Trenched (Iron Brigade) – This game is featured on this list because it will go down as my fastest completion-and-review-turnaround to date. I enjoyed it for the same reasons I enjoyed Dungeon Defenders in that the multiplayer is enjoyable, there is a ton of customization and actually controlling your mech staves off the boredom of the place-and-wait strategy that most tower defense games rely on. The name change did confuse me as it’s kind of weird that there is another game named Trenched out there, but a generic name like Iron Brigade was still available. That’s neither here nor there as I need to focus on an upcoming battle with a Martian Bear.
Gears of War 3 – I am really really sick of Gears of War 3 right now (even writing this short paragraph is a bit nauseating). After two gaming marathons of no less than twelve hours and a couple more extended play sessions in between, I’ve had more than my fair share. This may seem like reason enough to keep it off my end of the year list, but the time I spent with Gears 3 was some of the best gaming I’ve had in quite a while. The game was one of 2011’s best examples of perfecting an already great product and I’m looking forward to my over-consumption of Epic’s masterpiece to wear off (did the same thing with Macaroni and Cheese during Thanksgiving and am happy to report I had a bowl last night).
Dead Island – It wouldn’t be an Ethan Moses list without two zombie games being featured, so Dead Island slips though to get a coveted spot. It’s not a perfect game by any means, but it is entertaining and the satisfaction of smashing a zombie’s face with a nail filled bat is only second to crushing a group of Orcs with a spiked log in Orcs Must Die!. This game is currently on the backburner, but my plan is to finish it off after I catch up on Season 2 of The Walking Dead. As an unexpected bonus, it somewhat prepared me for the FPS combat I’d face in Skyrim.
Space Pirates and Zombies – I had a ton of fun with this game and am likely to pop it in now and again to get my space battle fix.
Dawn of War 2: Retribution – Retribution was one of my more anticipated titles last year, but despite featuring 7 new single player campaigns I was pretty warhammered out from Dark Crusade by the time I got through the Tyranid and Imperial storylines.
Fallout New Vegas: Old World Blues – New Vegas had at least one DLC that was worth downloading, so if you’re thinking about prolonging your time with that game, this is the way to do it.
We need to talk
Every other piece of Fallout: New Vegas DLC – None of them were bad as much as they seemed misguided, but I was still pretty bummed about not having an experience like I did with Broken Steel and Point Lookout.
Dungeons – It was my fault for thinking this was going to be the next Dungeon Master, but that doesn’t excuse some iffy controls and mechanics.
Rage – I’m not upset that this game wasn’t the next Fallout as much as I’m flabbergasted by some of the design choices made.
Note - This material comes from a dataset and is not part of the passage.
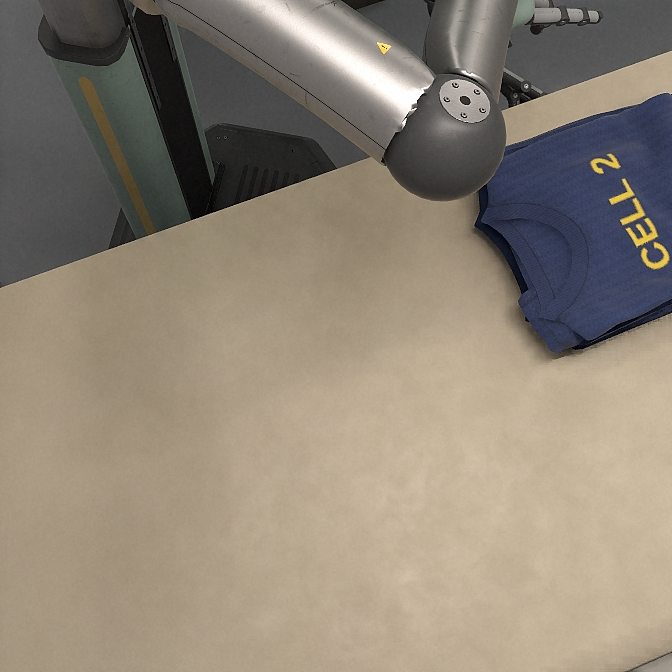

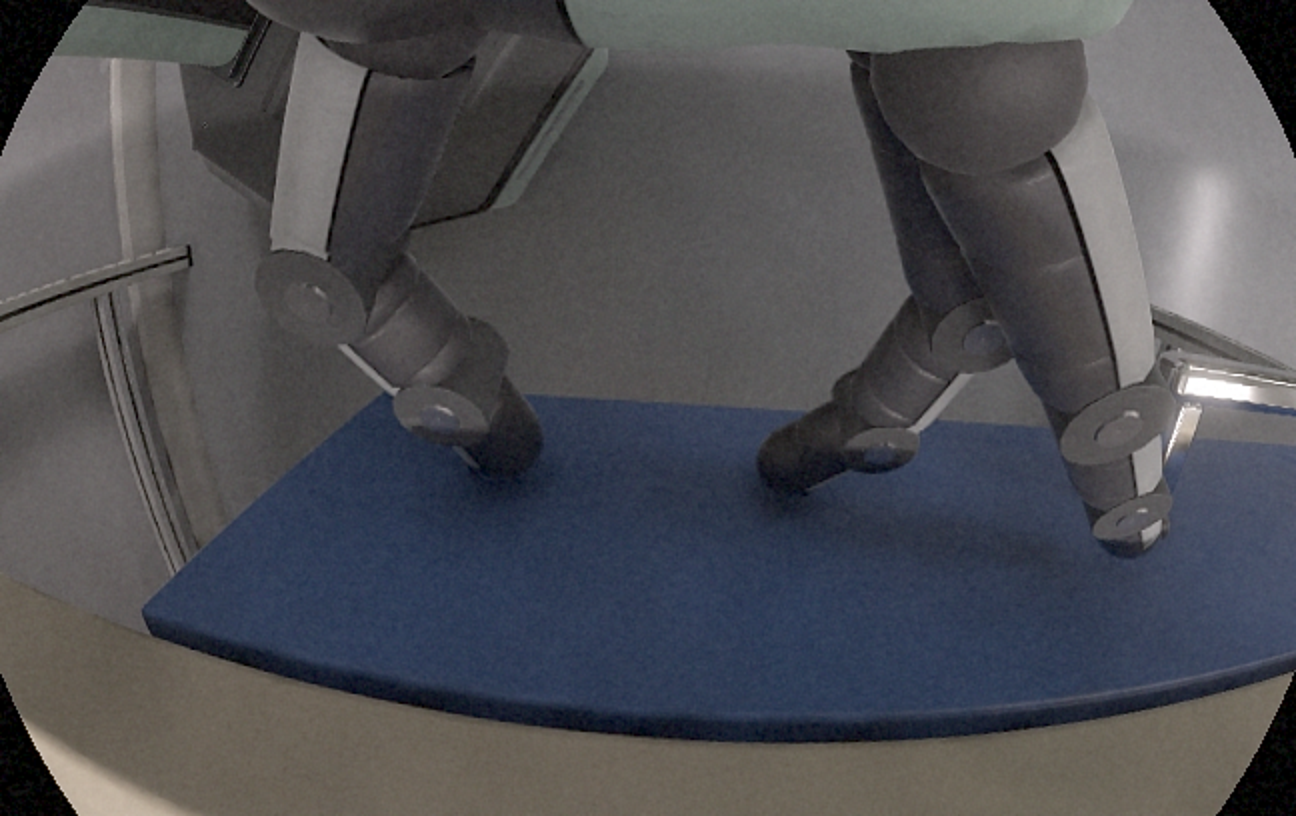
There was just too much time put into making it appear more open world than it was. That being said, there’s a good chance this game is also part of the next category.
We should get a drink sometime
Saints Row: The Third – You look fun; hopefully Josh Lee or Lacey will join me in a threeway sometime in the future.
Uncharted 3 – I liked our last two encounters, but I’m told you feel more like a movie than a game. Say it ain’t so.
Modern Warfare 3 – I’ll probably rent you and see where your single player goes.
Battlefield 3 – Be patient, you were on my Christmas list.